The program did provide a key lifeline to businesses. Even without forgiveness, businesses who took the loans got a good deal, with a low 1% interest rate and access to funding at a time when many businesses were in crisis. And most still credit the loans with keeping their business alive, even as they now grapple with repayment.
Lisa Schroeder, the owner of Mother’s Bistro & Bar in downtown Portland, applied for a loan through the Paycheck Protection Program in May 2020, even though her restaurant was closed at the time and she knew she would not spend 60% of the funding on payroll. She had already tried to-go meal service to keep staff working, but said that lost about $20,000 a month.
Without an infusion of money, Schroeder said, there was no way she would have been able to keep up with bills and the rent she owed on two properties – she had taken a risk the year before by moving her restaurant to a larger location in downtown.
She hoped that the Small Business Administration would ultimately ease the requirements for loan forgiveness, but figured a low-interest loan would be better than nothing at a time when her business was simply fighting for survival. She ultimately received two loans through the program totaling $1.4 million.
“I was willing to roll the dice,” Schroeder said. “Either way, I was going to be in debt. I was just hoping for the best.”
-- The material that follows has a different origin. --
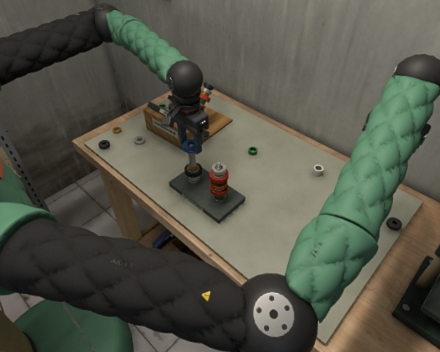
Last summer, everything changed for Schroeder when Mother’s received $4.9 million from the Restaurant Revitalization Fund, another federal pandemic aid program. She used some of the money to start repaying her Paycheck Protection Program loan when the first payments came due last year, and the cash gave her the leeway to give her staff raises – even though foot traffic downtown hasn’t recovered and the restaurant is still only open four days a week.
More than 2,300 Oregon restaurants received funding through the Restaurant Revitalization Fund, but thousands of others weren’t as lucky because the program quickly ran out of funds.
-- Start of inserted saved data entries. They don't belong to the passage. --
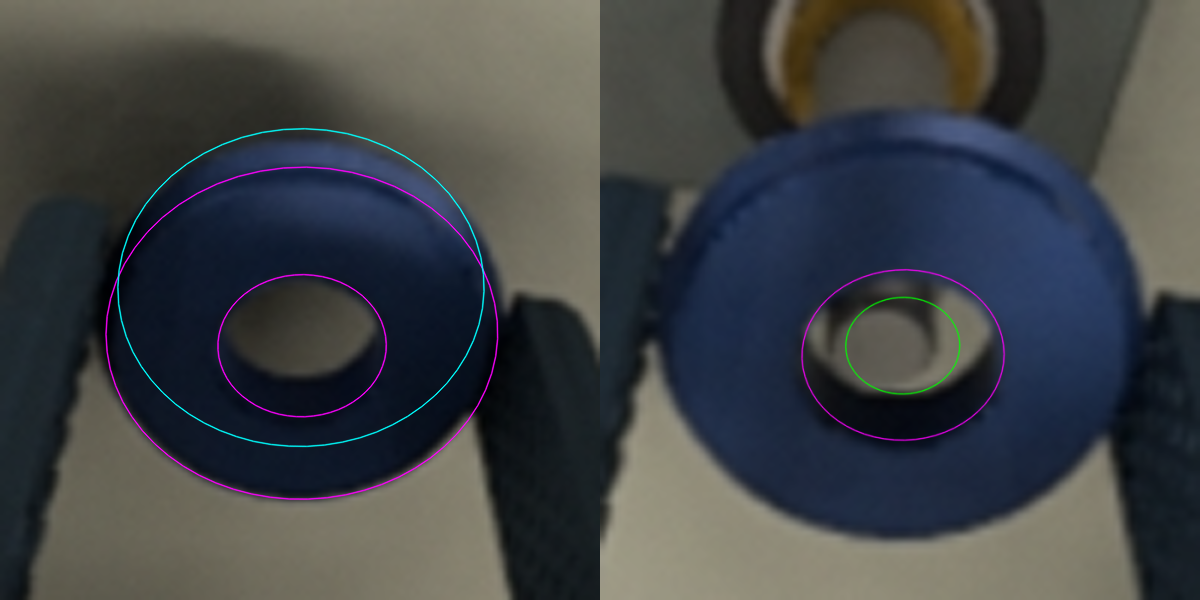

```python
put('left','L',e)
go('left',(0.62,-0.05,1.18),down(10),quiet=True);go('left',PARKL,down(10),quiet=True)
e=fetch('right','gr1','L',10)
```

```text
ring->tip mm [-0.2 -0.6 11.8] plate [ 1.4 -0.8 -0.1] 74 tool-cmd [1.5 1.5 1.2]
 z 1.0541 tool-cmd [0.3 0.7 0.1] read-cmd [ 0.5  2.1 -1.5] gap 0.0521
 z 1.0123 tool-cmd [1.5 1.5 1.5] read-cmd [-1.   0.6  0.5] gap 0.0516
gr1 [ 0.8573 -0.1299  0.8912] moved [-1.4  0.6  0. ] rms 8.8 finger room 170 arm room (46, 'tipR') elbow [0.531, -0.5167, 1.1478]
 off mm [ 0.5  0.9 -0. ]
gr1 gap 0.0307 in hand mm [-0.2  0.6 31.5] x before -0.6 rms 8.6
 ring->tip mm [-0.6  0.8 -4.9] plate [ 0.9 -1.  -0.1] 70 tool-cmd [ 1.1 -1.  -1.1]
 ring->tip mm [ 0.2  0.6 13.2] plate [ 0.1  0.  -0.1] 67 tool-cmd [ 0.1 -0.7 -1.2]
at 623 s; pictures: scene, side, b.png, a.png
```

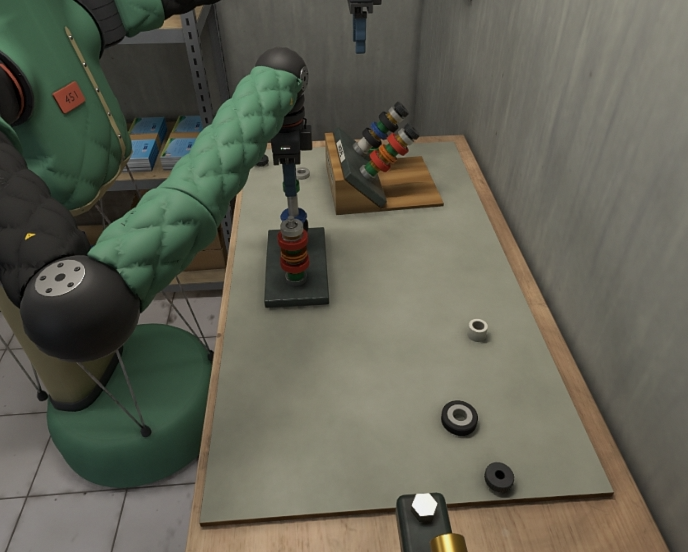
“The only reason I’m able to breathe is because of the Restaurant Revitalization Fund,” Schroeder said. “It was a godsend.”
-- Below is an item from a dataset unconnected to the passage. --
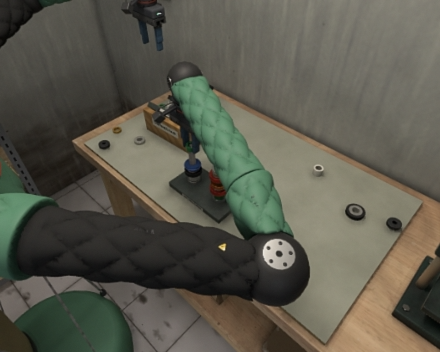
As some Oregon businesses begin to repay their Paycheck Protection Program loans, others are still waiting to find out whether theirs will be forgiven.
Carl Balog, the medical director at Portland Pain and Spine in Tigard, received two loans through the Paycheck Protection Program totaling more than $173,000. The money was a lifesaver, he said. The clinic’s revenue dropped by 50% during the first six months of the pandemic after Gov. Kate Brown ordered health care providers to cease all non-emergency procedures. The loan enabled Balog to continue to pay his staff and keep the clinic open to patients in need of immediate medical attention.
He said he applied for forgiveness for his first loan last summer, but his application is still being processed. He said he has called and emailed Kabbage, the online lender that gave him the loan, multiple times looking for an update but hasn’t heard back.
An analysis of 2020 Paycheck Protection Program loans by the Miami Herald recently found that Kabbage had the worst rate of forgiveness of any major lender in the program.
Balog anticipates that his loan will ultimately be forgiven because he followed the requirements set by the Small Business Administration. In the meantime, though, he has been left in a state of uncertainty.
While business has picked up since the early days of the pandemic, Balog said the clinic is still recovering from two years of slashed revenue. Progress the practice made in the interim was set back by having to delay procedures when the delta and omicron variants of COVID-19 caused cases to spike.
Having to repay the federal loans would be another major setback for the business financially.
“I needed those loans as badly as I now need them to be forgiven,” Balog said.